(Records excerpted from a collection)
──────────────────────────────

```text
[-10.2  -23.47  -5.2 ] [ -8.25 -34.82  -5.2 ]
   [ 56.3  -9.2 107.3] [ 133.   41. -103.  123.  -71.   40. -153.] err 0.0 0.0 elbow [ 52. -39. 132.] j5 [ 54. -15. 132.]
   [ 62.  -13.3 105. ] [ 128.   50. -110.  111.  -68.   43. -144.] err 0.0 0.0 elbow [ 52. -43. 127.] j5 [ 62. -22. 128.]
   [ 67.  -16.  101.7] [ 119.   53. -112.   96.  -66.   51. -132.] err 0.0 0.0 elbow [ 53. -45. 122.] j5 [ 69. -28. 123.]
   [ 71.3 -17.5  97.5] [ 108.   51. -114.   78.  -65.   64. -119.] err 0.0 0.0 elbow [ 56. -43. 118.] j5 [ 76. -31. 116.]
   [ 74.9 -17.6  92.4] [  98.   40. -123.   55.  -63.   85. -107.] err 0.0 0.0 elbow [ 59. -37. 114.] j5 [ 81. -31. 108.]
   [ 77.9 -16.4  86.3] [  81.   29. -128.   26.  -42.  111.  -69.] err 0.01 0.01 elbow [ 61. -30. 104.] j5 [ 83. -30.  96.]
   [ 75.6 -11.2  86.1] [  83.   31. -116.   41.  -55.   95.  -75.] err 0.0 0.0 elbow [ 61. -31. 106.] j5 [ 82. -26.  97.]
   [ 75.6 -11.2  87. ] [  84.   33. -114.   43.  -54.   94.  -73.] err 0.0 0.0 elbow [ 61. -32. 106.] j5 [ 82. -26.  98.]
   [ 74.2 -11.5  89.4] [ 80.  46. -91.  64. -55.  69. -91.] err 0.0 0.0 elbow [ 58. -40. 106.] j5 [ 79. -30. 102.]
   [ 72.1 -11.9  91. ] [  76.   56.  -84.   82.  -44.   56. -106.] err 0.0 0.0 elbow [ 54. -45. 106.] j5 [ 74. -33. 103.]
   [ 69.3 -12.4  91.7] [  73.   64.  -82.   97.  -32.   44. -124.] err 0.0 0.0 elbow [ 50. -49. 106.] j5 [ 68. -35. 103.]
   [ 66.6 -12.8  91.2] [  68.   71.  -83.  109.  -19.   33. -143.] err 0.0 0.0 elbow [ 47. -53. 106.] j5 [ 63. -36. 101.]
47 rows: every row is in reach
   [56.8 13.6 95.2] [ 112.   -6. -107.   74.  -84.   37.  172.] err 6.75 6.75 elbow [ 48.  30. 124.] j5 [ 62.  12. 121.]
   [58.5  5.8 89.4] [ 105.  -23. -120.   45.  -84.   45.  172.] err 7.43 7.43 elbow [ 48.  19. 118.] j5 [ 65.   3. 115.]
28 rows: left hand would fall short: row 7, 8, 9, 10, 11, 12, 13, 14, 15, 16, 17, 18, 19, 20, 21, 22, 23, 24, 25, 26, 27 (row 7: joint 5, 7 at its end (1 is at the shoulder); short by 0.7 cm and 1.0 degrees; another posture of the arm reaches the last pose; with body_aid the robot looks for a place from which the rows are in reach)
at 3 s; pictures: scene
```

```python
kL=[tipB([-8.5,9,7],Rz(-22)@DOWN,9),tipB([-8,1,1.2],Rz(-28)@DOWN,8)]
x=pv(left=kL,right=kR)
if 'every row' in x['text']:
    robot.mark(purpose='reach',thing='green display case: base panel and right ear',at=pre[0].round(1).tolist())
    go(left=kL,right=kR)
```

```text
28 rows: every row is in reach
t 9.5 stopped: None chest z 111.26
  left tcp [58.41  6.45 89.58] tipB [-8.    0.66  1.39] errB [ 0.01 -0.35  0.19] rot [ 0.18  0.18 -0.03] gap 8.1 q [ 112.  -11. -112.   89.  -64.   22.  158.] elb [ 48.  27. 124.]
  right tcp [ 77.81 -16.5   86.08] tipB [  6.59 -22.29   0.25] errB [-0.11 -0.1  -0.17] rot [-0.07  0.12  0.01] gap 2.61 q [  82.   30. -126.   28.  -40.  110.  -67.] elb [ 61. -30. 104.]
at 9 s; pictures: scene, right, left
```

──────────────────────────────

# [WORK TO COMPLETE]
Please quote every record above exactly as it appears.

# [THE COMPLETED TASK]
```text
[-10.2  -23.47  -5.2 ] [ -8.25 -34.82  -5.2 ]
   [ 56.3  -9.2 107.3] [ 133.   41. -103.  123.  -71.   40. -153.] err 0.0 0.0 elbow [ 52. -39. 132.] j5 [ 54. -15. 132.]
   [ 62.  -13.3 105. ] [ 128.   50. -110.  111.  -68.   43. -144.] err 0.0 0.0 elbow [ 52. -43. 127.] j5 [ 62. -22. 128.]
   [ 67.  -16.  101.7] [ 119.   53. -112.   96.  -66.   51. -132.] err 0.0 0.0 elbow [ 53. -45. 122.] j5 [ 69. -28. 123.]
   [ 71.3 -17.5  97.5] [ 108.   51. -114.   78.  -65.   64. -119.] err 0.0 0.0 elbow [ 56. -43. 118.] j5 [ 76. -31. 116.]
   [ 74.9 -17.6  92.4] [  98.   40. -123.   55.  -63.   85. -107.] err 0.0 0.0 elbow [ 59. -37. 114.] j5 [ 81. -31. 108.]
   [ 77.9 -16.4  86.3] [  81.   29. -128.   26.  -42.  111.  -69.] err 0.01 0.01 elbow [ 61. -30. 104.] j5 [ 83. -30.  96.]
   [ 75.6 -11.2  86.1] [  83.   31. -116.   41.  -55.   95.  -75.] err 0.0 0.0 elbow [ 61. -31. 106.] j5 [ 82. -26.  97.]
   [ 75.6 -11.2  87. ] [  84.   33. -114.   43.  -54.   94.  -73.] err 0.0 0.0 elbow [ 61. -32. 106.] j5 [ 82. -26.  98.]
   [ 74.2 -11.5  89.4] [ 80.  46. -91.  64. -55.  69. -91.] err 0.0 0.0 elbow [ 58. -40. 106.] j5 [ 79. -30. 102.]
   [ 72.1 -11.9  91. ] [  76.   56.  -84.   82.  -44.   56. -106.] err 0.0 0.0 elbow [ 54. -45. 106.] j5 [ 74. -33. 103.]
   [ 69.3 -12.4  91.7] [  73.   64.  -82.   97.  -32.   44. -124.] err 0.0 0.0 elbow [ 50. -49. 106.] j5 [ 68. -35. 103.]
   [ 66.6 -12.8  91.2] [  68.   71.  -83.  109.  -19.   33. -143.] err 0.0 0.0 elbow [ 47. -53. 106.] j5 [ 63. -36. 101.]
47 rows: every row is in reach
   [56.8 13.6 95.2] [ 112.   -6. -107.   74.  -84.   37.  172.] err 6.75 6.75 elbow [ 48.  30. 124.] j5 [ 62.  12. 121.]
   [58.5  5.8 89.4] [ 105.  -23. -120.   45.  -84.   45.  172.] err 7.43 7.43 elbow [ 48.  19. 118.] j5 [ 65.   3. 115.]
28 rows: left hand would fall short: row 7, 8, 9, 10, 11, 12, 13, 14, 15, 16, 17, 18, 19, 20, 21, 22, 23, 24, 25, 26, 27 (row 7: joint 5, 7 at its end (1 is at the shoulder); short by 0.7 cm and 1.0 degrees; another posture of the arm reaches the last pose; with body_aid the robot looks for a place from which the rows are in reach)
at 3 s; pictures: scene
```

```python
kL=[tipB([-8.5,9,7],Rz(-22)@DOWN,9),tipB([-8,1,1.2],Rz(-28)@DOWN,8)]
x=pv(left=kL,right=kR)
if 'every row' in x['text']:
    robot.mark(purpose='reach',thing='green display case: base panel and right ear',at=pre[0].round(1).tolist())
    go(left=kL,right=kR)
```

```text
28 rows: every row is in reach
t 9.5 stopped: None chest z 111.26
  left tcp [58.41  6.45 89.58] tipB [-8.    0.66  1.39] errB [ 0.01 -0.35  0.19] rot [ 0.18  0.18 -0.03] gap 8.1 q [ 112.  -11. -112.   89.  -64.   22.  158.] elb [ 48.  27. 124.]
  right tcp [ 77.81 -16.5   86.08] tipB [  6.59 -22.29   0.25] errB [-0.11 -0.1  -0.17] rot [-0.07  0.12  0.01] gap 2.61 q [  82.   30. -126.   28.  -40.  110.  -67.] elb [ 61. -30. 104.]
at 9 s; pictures: scene, right, left
```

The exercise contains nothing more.